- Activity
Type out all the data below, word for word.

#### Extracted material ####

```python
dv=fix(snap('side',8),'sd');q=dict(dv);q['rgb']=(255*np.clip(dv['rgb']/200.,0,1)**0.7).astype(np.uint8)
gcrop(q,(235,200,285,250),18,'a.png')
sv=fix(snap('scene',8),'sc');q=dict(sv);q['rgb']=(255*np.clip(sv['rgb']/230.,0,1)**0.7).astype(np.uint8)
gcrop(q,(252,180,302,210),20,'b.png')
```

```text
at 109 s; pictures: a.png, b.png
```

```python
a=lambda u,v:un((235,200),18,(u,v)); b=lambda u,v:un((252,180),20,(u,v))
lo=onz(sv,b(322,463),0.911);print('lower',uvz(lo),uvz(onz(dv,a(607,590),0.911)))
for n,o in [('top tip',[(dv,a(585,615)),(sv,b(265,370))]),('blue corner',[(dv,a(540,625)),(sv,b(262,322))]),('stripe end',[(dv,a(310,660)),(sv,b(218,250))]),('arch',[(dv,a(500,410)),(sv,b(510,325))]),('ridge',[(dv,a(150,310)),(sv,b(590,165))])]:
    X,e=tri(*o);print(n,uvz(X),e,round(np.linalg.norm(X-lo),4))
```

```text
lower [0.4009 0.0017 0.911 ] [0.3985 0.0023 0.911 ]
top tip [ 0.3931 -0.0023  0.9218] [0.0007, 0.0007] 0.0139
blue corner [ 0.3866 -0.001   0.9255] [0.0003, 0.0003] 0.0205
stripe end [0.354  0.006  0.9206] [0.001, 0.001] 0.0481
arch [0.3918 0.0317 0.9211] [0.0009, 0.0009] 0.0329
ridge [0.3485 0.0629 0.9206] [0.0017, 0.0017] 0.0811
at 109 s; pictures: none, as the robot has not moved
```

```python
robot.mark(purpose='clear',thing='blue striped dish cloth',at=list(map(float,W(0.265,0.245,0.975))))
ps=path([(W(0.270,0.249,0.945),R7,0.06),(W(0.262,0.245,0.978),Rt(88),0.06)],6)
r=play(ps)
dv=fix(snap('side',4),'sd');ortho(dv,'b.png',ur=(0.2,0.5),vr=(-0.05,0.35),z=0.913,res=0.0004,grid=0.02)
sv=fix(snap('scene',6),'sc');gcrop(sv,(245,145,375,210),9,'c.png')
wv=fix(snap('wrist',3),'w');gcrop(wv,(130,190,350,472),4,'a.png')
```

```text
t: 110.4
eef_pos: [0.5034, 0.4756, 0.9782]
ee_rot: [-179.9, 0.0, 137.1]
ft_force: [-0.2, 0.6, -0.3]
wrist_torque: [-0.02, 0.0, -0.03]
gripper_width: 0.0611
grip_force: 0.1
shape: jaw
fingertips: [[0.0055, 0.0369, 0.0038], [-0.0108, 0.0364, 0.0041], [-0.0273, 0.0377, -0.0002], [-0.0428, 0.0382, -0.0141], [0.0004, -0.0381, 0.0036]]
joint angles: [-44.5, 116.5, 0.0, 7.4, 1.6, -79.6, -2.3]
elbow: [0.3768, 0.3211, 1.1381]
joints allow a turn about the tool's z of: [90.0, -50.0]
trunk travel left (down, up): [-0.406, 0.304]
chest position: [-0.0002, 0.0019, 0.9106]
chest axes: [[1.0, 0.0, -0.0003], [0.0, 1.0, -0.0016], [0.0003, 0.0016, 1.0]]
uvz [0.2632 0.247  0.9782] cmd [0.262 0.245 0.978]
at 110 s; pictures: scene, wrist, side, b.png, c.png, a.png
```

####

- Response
```python
dv=fix(snap('side',8),'sd');q=dict(dv);q['rgb']=(255*np.clip(dv['rgb']/200.,0,1)**0.7).astype(np.uint8)
gcrop(q,(235,200,285,250),18,'a.png')
sv=fix(snap('scene',8),'sc');q=dict(sv);q['rgb']=(255*np.clip(sv['rgb']/230.,0,1)**0.7).astype(np.uint8)
gcrop(q,(252,180,302,210),20,'b.png')
```

```text
at 109 s; pictures: a.png, b.png
```

```python
a=lambda u,v:un((235,200),18,(u,v)); b=lambda u,v:un((252,180),20,(u,v))
lo=onz(sv,b(322,463),0.911);print('lower',uvz(lo),uvz(onz(dv,a(607,590),0.911)))
for n,o in [('top tip',[(dv,a(585,615)),(sv,b(265,370))]),('blue corner',[(dv,a(540,625)),(sv,b(262,322))]),('stripe end',[(dv,a(310,660)),(sv,b(218,250))]),('arch',[(dv,a(500,410)),(sv,b(510,325))]),('ridge',[(dv,a(150,310)),(sv,b(590,165))])]:
    X,e=tri(*o);print(n,uvz(X),e,round(np.linalg.norm(X-lo),4))
```

```text
lower [0.4009 0.0017 0.911 ] [0.3985 0.0023 0.911 ]
top tip [ 0.3931 -0.0023  0.9218] [0.0007, 0.0007] 0.0139
blue corner [ 0.3866 -0.001   0.9255] [0.0003, 0.0003] 0.0205
stripe end [0.354  0.006  0.9206] [0.001, 0.001] 0.0481
arch [0.3918 0.0317 0.9211] [0.0009, 0.0009] 0.0329
ridge [0.3485 0.0629 0.9206] [0.0017, 0.0017] 0.0811
at 109 s; pictures: none, as the robot has not moved
```

```python
robot.mark(purpose='clear',thing='blue striped dish cloth',at=list(map(float,W(0.265,0.245,0.975))))
ps=path([(W(0.270,0.249,0.945),R7,0.06),(W(0.262,0.245,0.978),Rt(88),0.06)],6)
r=play(ps)
dv=fix(snap('side',4),'sd');ortho(dv,'b.png',ur=(0.2,0.5),vr=(-0.05,0.35),z=0.913,res=0.0004,grid=0.02)
sv=fix(snap('scene',6),'sc');gcrop(sv,(245,145,375,210),9,'c.png')
wv=fix(snap('wrist',3),'w');gcrop(wv,(130,190,350,472),4,'a.png')
```

```text
t: 110.4
eef_pos: [0.5034, 0.4756, 0.9782]
ee_rot: [-179.9, 0.0, 137.1]
ft_force: [-0.2, 0.6, -0.3]
wrist_torque: [-0.02, 0.0, -0.03]
gripper_width: 0.0611
grip_force: 0.1
shape: jaw
fingertips: [[0.0055, 0.0369, 0.0038], [-0.0108, 0.0364, 0.0041], [-0.0273, 0.0377, -0.0002], [-0.0428, 0.0382, -0.0141], [0.0004, -0.0381, 0.0036]]
joint angles: [-44.5, 116.5, 0.0, 7.4, 1.6, -79.6, -2.3]
elbow: [0.3768, 0.3211, 1.1381]
joints allow a turn about the tool's z of: [90.0, -50.0]
trunk travel left (down, up): [-0.406, 0.304]
chest position: [-0.0002, 0.0019, 0.9106]
chest axes: [[1.0, 0.0, -0.0003], [0.0, 1.0, -0.0016], [0.0003, 0.0016, 1.0]]
uvz [0.2632 0.247  0.9782] cmd [0.262 0.245 0.978]
at 110 s; pictures: scene, wrist, side, b.png, c.png, a.png
```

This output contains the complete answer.